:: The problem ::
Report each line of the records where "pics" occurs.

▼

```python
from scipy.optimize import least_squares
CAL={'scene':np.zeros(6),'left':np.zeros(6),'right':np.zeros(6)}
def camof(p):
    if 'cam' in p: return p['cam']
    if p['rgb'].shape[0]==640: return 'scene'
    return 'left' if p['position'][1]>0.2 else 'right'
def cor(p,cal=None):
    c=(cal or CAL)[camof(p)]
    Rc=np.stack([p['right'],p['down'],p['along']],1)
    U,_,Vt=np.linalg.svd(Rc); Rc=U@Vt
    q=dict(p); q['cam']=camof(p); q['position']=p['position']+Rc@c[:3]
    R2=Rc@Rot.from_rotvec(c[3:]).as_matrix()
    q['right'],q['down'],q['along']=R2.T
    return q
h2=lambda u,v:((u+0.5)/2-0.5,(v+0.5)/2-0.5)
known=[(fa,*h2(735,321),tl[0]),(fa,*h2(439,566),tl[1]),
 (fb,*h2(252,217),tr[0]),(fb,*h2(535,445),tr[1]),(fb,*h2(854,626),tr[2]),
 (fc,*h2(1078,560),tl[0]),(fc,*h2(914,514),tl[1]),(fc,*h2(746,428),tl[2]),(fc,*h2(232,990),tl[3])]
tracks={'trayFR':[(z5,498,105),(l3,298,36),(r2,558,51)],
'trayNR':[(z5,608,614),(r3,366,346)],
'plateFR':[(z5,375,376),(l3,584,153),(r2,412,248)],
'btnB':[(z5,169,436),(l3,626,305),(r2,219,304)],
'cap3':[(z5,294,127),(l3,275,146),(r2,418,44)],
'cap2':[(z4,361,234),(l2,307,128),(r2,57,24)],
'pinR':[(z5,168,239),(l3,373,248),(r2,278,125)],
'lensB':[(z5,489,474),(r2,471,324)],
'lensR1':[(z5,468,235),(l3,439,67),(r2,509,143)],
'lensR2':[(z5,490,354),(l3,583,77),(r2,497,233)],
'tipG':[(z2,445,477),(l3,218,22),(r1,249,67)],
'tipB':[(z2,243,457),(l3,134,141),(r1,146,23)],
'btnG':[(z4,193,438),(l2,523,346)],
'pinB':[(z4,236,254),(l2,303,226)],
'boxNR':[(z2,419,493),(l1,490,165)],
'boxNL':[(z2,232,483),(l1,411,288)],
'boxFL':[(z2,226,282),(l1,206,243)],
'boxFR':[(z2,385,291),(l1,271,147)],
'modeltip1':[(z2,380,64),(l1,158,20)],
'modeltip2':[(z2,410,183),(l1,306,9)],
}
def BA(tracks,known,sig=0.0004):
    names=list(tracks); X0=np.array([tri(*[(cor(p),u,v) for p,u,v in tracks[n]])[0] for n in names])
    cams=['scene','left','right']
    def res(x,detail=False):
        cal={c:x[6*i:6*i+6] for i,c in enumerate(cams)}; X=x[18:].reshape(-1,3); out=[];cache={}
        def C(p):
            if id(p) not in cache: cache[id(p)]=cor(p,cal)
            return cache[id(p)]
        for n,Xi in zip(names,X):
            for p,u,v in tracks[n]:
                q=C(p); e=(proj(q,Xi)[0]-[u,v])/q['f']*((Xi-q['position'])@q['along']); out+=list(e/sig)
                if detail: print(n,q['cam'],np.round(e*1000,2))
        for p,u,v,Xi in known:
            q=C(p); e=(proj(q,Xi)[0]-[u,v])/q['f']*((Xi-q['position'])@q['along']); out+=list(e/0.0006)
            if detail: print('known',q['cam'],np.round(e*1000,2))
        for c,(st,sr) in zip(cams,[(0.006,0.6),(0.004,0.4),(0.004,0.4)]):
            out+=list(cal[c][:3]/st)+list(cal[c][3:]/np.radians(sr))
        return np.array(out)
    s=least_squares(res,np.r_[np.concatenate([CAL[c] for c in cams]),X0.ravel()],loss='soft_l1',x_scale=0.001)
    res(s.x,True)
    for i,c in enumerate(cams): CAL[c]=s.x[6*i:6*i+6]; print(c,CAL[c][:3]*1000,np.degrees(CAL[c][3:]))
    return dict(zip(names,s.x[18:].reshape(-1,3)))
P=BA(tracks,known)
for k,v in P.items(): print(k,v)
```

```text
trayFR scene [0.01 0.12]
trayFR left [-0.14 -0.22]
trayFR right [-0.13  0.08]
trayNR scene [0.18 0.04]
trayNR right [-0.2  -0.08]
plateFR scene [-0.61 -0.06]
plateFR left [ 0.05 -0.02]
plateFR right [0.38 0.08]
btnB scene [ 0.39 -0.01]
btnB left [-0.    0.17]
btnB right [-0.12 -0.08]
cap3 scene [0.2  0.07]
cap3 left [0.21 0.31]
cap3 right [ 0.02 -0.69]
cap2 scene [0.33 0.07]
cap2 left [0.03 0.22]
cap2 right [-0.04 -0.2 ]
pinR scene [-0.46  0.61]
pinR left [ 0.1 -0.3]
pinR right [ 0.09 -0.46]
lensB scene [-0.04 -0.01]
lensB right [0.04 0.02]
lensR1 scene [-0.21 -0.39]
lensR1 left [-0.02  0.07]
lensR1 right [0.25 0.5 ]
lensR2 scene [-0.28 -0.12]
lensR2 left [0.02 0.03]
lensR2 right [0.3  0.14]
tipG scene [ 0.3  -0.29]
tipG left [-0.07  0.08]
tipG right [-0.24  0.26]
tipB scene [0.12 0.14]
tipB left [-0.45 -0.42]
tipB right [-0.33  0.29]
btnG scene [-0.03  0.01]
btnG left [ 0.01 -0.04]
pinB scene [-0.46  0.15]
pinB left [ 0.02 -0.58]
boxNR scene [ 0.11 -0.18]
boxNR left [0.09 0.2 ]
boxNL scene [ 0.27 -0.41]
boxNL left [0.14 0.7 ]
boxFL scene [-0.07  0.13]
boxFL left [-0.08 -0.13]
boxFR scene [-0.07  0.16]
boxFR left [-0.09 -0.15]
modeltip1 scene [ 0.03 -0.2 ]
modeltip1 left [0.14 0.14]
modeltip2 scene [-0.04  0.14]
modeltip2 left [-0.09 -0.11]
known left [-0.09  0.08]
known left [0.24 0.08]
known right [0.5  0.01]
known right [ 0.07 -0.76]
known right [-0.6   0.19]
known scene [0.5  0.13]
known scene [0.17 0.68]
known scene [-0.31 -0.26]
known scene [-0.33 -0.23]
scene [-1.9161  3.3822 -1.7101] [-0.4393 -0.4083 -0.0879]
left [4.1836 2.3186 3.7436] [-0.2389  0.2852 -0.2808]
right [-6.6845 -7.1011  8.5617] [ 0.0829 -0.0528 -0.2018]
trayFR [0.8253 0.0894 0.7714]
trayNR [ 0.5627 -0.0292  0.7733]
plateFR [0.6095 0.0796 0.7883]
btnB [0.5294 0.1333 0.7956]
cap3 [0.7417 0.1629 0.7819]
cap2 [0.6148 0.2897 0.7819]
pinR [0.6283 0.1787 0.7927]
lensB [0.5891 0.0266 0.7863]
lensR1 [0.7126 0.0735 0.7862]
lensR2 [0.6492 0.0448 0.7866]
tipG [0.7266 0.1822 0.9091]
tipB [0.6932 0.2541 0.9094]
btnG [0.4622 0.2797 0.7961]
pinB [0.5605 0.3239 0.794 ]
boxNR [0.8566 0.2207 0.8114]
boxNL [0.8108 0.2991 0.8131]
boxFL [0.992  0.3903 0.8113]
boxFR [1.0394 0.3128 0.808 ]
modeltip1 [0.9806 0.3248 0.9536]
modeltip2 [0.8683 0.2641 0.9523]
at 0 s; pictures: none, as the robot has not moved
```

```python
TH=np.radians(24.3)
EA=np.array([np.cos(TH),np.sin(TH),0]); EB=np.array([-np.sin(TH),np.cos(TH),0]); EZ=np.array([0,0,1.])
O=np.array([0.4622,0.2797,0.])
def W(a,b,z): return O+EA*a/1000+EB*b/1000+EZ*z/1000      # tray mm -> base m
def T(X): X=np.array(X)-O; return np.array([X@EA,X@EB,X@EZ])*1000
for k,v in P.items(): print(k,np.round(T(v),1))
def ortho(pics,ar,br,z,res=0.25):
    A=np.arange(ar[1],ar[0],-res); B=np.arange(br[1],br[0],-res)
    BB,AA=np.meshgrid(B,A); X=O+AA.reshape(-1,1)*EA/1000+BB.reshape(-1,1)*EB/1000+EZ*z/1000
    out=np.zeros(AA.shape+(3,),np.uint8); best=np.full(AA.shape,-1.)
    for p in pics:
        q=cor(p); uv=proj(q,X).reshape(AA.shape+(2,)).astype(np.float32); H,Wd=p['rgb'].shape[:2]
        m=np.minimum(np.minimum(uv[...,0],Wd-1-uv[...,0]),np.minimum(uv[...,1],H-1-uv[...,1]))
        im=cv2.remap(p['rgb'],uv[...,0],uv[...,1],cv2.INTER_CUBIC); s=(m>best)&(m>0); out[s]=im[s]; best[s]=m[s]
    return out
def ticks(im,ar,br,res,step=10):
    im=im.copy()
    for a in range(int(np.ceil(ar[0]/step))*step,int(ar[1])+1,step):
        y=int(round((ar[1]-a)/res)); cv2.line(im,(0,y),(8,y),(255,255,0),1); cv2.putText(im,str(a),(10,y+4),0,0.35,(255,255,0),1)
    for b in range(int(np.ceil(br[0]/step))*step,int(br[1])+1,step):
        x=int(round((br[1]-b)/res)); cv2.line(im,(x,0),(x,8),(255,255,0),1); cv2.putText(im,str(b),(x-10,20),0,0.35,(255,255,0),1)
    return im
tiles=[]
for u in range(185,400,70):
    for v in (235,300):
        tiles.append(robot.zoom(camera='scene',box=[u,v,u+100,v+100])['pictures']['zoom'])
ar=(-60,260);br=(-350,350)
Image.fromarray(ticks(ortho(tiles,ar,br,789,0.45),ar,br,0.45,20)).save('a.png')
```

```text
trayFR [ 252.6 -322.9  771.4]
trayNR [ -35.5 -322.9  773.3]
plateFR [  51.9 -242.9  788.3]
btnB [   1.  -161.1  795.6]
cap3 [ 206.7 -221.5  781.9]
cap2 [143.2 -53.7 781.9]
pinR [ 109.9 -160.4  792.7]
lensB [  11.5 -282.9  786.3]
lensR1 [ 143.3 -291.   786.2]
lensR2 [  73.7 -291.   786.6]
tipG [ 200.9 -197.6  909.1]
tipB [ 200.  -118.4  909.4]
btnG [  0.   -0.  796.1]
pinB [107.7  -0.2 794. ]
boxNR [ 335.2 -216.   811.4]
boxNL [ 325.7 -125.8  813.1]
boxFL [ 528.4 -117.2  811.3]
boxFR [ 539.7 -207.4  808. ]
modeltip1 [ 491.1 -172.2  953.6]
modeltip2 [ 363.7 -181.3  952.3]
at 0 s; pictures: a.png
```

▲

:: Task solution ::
def ortho(pics,ar,br,z,res=0.25):
    for p in pics:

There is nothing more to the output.